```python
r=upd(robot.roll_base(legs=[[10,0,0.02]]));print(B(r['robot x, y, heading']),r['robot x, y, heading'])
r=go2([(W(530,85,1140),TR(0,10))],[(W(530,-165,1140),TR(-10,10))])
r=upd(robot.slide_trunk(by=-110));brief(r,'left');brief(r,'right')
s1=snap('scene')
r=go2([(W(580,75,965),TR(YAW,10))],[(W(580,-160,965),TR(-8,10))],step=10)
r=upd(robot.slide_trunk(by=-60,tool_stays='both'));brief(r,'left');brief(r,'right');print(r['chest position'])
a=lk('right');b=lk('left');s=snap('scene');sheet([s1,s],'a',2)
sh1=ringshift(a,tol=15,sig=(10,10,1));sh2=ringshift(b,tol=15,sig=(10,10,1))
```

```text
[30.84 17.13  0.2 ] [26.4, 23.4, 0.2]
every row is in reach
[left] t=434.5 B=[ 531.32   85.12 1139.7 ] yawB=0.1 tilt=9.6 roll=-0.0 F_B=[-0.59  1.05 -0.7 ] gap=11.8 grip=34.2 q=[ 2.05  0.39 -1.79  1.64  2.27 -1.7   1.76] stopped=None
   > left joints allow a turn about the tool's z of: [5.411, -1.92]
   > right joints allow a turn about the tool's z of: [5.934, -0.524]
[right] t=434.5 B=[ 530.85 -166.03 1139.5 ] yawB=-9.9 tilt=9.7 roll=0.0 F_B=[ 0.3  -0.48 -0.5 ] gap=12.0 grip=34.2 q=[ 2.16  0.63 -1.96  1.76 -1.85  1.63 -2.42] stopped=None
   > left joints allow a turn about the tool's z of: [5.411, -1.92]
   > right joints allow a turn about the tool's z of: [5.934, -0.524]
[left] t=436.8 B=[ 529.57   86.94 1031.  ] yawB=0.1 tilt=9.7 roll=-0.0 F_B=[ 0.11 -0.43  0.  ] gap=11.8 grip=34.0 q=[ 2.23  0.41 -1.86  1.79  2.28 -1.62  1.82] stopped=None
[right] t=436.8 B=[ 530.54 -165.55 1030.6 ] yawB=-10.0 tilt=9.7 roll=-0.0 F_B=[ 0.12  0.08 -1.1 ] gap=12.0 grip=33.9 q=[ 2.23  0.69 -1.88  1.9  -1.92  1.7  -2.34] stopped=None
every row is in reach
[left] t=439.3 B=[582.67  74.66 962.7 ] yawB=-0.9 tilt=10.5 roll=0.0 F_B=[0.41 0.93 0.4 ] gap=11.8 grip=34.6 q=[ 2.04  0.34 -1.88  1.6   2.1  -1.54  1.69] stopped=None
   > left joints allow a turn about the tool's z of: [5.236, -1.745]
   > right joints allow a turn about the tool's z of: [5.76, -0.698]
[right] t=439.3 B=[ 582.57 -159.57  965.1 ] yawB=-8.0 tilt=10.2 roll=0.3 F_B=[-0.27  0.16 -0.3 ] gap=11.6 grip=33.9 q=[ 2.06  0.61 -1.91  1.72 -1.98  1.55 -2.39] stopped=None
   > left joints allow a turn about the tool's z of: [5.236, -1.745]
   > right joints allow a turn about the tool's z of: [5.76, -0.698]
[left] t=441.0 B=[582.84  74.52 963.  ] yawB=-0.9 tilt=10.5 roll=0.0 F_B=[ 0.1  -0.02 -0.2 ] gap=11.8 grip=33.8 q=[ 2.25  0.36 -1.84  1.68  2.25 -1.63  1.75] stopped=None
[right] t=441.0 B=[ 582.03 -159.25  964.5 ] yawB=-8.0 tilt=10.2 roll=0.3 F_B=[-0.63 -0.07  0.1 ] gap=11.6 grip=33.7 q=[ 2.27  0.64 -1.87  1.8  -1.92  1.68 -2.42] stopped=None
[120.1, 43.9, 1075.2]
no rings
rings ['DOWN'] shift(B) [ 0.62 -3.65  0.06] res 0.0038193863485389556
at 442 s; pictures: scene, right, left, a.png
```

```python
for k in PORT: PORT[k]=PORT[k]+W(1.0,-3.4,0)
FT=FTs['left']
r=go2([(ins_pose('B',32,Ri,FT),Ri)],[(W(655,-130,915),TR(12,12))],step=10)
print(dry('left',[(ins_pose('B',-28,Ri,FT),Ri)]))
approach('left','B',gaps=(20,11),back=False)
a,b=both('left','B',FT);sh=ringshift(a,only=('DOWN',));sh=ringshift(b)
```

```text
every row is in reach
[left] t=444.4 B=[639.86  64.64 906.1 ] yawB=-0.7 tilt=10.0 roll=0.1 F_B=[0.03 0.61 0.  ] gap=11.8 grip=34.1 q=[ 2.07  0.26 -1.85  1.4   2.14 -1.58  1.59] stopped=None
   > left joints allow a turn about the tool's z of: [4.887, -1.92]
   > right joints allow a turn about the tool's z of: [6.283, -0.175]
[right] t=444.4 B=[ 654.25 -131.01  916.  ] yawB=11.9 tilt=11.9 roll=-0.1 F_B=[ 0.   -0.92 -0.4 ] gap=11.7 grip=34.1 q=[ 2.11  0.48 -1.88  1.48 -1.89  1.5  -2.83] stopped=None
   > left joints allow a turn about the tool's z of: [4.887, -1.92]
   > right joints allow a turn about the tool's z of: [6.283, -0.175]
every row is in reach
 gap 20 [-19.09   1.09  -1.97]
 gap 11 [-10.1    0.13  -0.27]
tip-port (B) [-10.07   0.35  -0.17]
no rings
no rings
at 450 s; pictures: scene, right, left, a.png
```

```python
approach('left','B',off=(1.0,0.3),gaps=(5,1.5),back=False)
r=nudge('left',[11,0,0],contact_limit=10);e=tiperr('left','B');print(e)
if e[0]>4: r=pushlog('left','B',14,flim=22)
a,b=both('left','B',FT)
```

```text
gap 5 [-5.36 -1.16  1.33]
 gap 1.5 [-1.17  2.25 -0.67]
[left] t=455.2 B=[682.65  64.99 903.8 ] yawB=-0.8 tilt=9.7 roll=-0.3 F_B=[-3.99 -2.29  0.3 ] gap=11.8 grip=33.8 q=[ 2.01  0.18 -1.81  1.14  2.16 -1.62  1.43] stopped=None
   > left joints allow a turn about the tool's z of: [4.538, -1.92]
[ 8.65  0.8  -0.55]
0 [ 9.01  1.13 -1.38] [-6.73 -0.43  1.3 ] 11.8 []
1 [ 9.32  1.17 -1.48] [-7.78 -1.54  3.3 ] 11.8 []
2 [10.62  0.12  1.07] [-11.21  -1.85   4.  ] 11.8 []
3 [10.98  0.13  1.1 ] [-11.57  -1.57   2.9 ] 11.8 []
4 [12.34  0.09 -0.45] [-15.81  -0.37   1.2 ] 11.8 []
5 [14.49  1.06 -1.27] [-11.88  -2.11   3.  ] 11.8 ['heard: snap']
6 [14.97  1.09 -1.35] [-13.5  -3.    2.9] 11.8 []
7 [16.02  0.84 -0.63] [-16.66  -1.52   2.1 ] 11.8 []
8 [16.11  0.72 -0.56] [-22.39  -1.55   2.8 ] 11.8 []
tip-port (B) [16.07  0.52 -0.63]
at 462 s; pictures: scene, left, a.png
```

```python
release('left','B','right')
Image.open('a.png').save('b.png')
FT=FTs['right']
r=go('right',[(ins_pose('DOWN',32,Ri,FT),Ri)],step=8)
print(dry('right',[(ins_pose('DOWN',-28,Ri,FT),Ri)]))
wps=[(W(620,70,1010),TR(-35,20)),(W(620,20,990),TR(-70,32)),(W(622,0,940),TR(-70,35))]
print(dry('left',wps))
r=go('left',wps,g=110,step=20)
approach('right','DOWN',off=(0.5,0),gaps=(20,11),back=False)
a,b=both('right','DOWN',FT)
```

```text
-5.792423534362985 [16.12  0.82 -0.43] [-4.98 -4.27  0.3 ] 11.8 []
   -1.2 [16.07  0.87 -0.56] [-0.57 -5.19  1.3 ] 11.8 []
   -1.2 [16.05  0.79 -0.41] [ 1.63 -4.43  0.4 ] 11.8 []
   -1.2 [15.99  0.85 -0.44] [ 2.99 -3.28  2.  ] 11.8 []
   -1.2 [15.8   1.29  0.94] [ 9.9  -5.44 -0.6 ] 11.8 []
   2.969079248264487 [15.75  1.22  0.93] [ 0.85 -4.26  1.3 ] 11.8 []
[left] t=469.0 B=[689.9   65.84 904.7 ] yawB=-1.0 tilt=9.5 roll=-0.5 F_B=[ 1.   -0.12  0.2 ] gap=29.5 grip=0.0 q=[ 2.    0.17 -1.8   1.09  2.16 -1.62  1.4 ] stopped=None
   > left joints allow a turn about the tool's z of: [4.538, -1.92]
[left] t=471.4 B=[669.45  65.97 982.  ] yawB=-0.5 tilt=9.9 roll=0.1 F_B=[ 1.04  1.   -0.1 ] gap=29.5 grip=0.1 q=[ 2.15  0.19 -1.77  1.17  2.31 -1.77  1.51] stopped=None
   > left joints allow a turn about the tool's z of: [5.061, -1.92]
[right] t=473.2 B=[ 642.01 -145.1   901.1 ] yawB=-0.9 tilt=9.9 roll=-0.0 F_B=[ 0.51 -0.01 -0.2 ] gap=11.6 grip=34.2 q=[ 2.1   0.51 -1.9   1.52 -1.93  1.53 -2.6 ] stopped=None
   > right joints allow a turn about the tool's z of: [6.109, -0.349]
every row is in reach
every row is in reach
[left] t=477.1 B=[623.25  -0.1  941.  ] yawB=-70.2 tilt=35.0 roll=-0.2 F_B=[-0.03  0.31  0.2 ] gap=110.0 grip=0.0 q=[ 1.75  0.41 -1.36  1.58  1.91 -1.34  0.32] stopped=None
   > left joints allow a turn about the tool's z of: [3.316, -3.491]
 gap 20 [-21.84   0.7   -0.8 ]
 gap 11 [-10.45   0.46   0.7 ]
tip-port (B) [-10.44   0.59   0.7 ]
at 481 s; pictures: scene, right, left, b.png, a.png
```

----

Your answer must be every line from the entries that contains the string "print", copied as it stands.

r=upd(robot.roll_base(legs=[[10,0,0.02]]));print(B(r['robot x, y, heading']),r['robot x, y, heading'])
r=upd(robot.slide_trunk(by=-60,tool_stays='both'));brief(r,'left');brief(r,'right');print(r['chest position'])
print(dry('left',[(ins_pose('B',-28,Ri,FT),Ri)]))
r=nudge('left',[11,0,0],contact_limit=10);e=tiperr('left','B');print(e)
print(dry('right',[(ins_pose('DOWN',-28,Ri,FT),Ri)]))
print(dry('left',wps))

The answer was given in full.